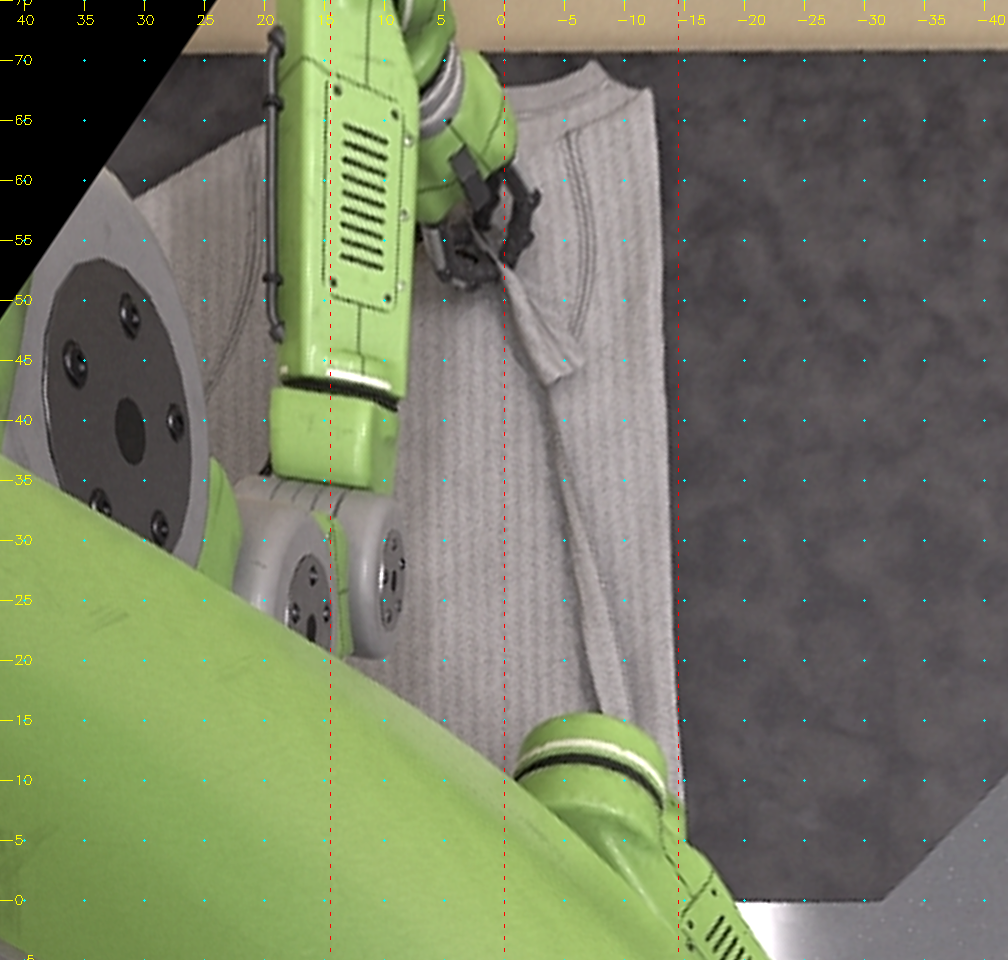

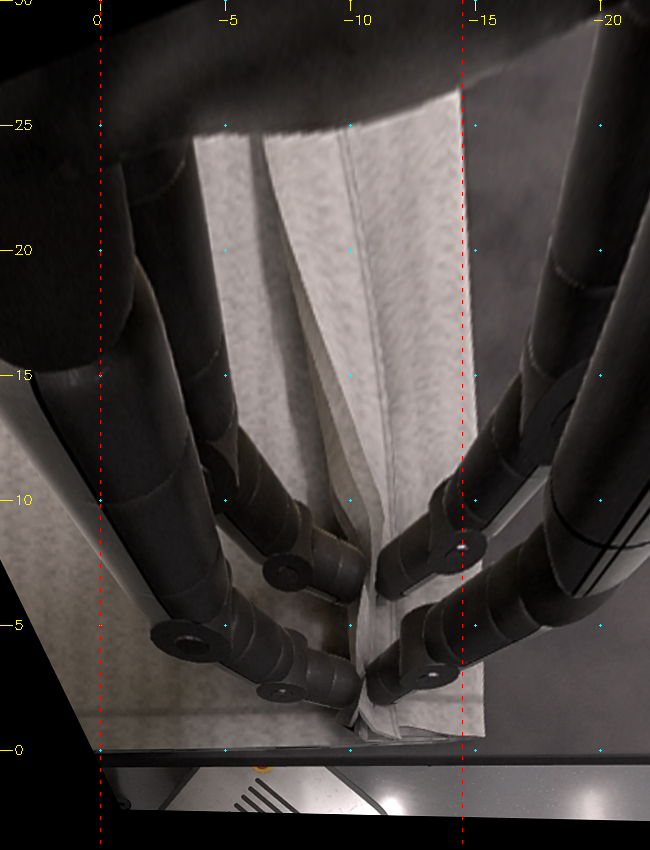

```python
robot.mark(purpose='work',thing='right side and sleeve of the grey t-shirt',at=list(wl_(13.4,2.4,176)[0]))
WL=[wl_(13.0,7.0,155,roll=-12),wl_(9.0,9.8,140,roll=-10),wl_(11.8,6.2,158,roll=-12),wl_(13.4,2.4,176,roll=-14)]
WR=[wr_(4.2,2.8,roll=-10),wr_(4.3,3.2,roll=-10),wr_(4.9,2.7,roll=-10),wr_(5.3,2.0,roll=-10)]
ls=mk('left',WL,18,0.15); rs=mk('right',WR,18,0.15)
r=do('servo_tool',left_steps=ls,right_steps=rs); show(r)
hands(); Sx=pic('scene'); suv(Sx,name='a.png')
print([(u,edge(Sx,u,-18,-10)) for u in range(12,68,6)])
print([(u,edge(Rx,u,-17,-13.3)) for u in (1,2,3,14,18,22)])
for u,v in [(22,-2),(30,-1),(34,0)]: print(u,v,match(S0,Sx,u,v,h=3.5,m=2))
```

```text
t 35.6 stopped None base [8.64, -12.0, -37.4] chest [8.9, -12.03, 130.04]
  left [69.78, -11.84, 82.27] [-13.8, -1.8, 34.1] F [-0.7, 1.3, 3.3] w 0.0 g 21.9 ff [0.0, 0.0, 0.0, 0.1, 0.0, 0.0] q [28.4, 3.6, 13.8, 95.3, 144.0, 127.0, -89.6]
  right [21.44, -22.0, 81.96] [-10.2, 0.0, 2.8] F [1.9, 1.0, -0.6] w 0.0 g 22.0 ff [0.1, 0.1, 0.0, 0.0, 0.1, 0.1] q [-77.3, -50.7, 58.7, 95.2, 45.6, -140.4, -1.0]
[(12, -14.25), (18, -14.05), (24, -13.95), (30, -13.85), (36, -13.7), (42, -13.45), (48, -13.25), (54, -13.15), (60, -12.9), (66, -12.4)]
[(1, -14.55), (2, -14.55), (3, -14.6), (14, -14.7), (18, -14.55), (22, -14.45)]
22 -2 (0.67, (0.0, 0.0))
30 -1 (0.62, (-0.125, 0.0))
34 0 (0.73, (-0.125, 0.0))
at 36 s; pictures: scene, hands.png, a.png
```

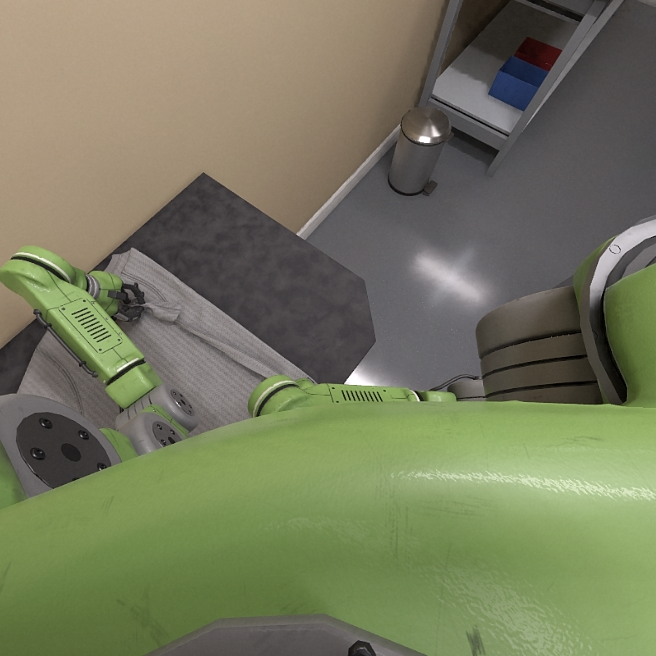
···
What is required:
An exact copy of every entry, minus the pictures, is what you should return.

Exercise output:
```python
robot.mark(purpose='work',thing='right side and sleeve of the grey t-shirt',at=list(wl_(13.4,2.4,176)[0]))
WL=[wl_(13.0,7.0,155,roll=-12),wl_(9.0,9.8,140,roll=-10),wl_(11.8,6.2,158,roll=-12),wl_(13.4,2.4,176,roll=-14)]
WR=[wr_(4.2,2.8,roll=-10),wr_(4.3,3.2,roll=-10),wr_(4.9,2.7,roll=-10),wr_(5.3,2.0,roll=-10)]
ls=mk('left',WL,18,0.15); rs=mk('right',WR,18,0.15)
r=do('servo_tool',left_steps=ls,right_steps=rs); show(r)
hands(); Sx=pic('scene'); suv(Sx,name='a.png')
print([(u,edge(Sx,u,-18,-10)) for u in range(12,68,6)])
print([(u,edge(Rx,u,-17,-13.3)) for u in (1,2,3,14,18,22)])
for u,v in [(22,-2),(30,-1),(34,0)]: print(u,v,match(S0,Sx,u,v,h=3.5,m=2))
```

```text
t 35.6 stopped None base [8.64, -12.0, -37.4] chest [8.9, -12.03, 130.04]
  left [69.78, -11.84, 82.27] [-13.8, -1.8, 34.1] F [-0.7, 1.3, 3.3] w 0.0 g 21.9 ff [0.0, 0.0, 0.0, 0.1, 0.0, 0.0] q [28.4, 3.6, 13.8, 95.3, 144.0, 127.0, -89.6]
  right [21.44, -22.0, 81.96] [-10.2, 0.0, 2.8] F [1.9, 1.0, -0.6] w 0.0 g 22.0 ff [0.1, 0.1, 0.0, 0.0, 0.1, 0.1] q [-77.3, -50.7, 58.7, 95.2, 45.6, -140.4, -1.0]
[(12, -14.25), (18, -14.05), (24, -13.95), (30, -13.85), (36, -13.7), (42, -13.45), (48, -13.25), (54, -13.15), (60, -12.9), (66, -12.4)]
[(1, -14.55), (2, -14.55), (3, -14.6), (14, -14.7), (18, -14.55), (22, -14.45)]
22 -2 (0.67, (0.0, 0.0))
30 -1 (0.62, (-0.125, 0.0))
34 0 (0.73, (-0.125, 0.0))
at 36 s; pictures: scene, hands.png, a.png
```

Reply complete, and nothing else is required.